First-principles study of excitons in the optical spectra of silver chloride

TL;DR

This study uses advanced first-principles methods to analyze excitonic effects in silver chloride's optical spectra, revealing the importance of many-body interactions and exciton localization.

Contribution

It provides the first comprehensive theoretical analysis of excitons in AgCl using GW and Bethe-Salpeter methods, with a novel model screening approach.

Findings

Strong excitonic effects in AgCl optical spectra

Accurate exciton characterization requires Bethe-Salpeter equation

Localization differences between bright and dark excitons

Abstract

Silver chloride is a material that has been investigated and used for many decades.

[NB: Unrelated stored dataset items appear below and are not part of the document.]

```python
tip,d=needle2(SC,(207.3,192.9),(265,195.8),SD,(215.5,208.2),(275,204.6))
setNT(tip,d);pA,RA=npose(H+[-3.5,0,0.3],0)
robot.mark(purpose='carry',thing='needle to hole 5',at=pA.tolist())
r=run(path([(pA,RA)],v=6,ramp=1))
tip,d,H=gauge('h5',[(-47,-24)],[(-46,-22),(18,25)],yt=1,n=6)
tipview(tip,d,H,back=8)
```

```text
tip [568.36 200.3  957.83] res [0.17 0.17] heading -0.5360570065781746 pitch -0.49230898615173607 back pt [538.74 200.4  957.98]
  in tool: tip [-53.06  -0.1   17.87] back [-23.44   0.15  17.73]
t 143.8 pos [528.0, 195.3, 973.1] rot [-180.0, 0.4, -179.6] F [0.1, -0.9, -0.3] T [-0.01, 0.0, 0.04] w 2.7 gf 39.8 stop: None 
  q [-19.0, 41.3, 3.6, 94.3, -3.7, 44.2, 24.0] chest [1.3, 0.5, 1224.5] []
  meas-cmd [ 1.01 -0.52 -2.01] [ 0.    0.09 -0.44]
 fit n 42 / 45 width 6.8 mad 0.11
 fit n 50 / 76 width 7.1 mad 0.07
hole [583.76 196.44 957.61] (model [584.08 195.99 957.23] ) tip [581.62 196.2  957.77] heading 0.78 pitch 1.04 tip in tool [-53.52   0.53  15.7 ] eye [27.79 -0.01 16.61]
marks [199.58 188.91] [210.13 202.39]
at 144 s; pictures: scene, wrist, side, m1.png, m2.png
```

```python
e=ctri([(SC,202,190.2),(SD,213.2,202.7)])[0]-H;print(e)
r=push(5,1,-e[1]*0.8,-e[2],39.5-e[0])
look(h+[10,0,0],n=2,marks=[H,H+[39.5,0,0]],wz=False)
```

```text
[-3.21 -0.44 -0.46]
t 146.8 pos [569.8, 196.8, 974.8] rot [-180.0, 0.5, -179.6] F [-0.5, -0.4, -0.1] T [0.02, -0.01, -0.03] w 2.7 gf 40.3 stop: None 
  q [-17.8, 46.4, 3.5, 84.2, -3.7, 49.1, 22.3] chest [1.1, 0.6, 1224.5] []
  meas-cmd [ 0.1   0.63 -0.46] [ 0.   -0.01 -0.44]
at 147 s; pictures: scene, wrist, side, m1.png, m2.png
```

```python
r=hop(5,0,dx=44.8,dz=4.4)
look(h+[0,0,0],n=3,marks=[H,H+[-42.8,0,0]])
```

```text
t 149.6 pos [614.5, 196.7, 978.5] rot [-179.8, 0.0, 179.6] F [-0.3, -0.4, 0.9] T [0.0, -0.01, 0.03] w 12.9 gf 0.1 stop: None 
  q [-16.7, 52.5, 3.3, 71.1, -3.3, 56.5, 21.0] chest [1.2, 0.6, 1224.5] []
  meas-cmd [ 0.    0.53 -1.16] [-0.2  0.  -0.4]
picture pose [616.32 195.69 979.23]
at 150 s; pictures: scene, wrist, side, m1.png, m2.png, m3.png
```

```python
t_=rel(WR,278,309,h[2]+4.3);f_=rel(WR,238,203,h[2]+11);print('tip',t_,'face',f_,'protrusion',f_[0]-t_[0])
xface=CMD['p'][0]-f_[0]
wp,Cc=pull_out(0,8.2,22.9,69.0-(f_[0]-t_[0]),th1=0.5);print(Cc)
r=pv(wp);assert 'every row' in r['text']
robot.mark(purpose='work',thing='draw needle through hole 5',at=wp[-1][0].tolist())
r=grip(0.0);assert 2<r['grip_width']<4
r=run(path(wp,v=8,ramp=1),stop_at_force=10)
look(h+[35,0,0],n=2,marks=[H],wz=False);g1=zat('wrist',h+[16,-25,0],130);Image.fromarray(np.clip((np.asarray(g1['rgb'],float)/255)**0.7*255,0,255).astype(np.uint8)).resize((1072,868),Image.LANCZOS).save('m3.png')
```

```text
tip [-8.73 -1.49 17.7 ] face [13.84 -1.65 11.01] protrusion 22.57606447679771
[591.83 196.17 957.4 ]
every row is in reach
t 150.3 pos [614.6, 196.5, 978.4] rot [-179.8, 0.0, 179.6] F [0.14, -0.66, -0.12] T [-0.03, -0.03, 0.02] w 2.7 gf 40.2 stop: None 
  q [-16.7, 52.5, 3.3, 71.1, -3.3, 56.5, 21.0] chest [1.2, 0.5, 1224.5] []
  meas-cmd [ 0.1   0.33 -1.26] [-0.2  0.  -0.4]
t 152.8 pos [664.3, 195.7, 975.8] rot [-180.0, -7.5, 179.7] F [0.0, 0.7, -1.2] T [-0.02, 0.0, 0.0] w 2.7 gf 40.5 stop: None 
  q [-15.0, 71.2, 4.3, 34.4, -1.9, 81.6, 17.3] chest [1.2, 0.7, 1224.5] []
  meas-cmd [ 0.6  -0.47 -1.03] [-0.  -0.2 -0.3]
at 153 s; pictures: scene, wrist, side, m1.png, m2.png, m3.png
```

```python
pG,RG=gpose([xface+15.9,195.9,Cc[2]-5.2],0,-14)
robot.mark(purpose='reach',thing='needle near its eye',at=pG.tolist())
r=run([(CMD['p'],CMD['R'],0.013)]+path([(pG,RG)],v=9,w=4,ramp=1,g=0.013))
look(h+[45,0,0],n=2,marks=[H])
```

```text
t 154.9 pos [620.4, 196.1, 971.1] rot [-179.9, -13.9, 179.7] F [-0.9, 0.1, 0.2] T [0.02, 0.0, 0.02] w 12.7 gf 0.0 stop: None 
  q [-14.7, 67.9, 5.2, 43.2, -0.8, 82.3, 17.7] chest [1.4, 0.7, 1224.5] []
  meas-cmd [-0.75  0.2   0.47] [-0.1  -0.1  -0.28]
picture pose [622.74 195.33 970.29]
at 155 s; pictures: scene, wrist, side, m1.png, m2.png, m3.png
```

Of particular interest are its optical properties, but only few fundamental theoretical studies exist. We present first-principles results for the optical properties of AgCl, obtained using time-dependent density functional theory and many-body perturbation theory. We show that optical properties exhibit strong excitonic effects, which are correctly captured only by solving the Bethe-Salpeter equation starting from quasiparticle self-consistent GW results. Numerical simulations are made feasible by using a model screening for the electron-hole interaction in a way that avoids the calculation of the static dielectric constant. A thorough analysis permits us to discuss localization in bright and dark excitons of silver chloride.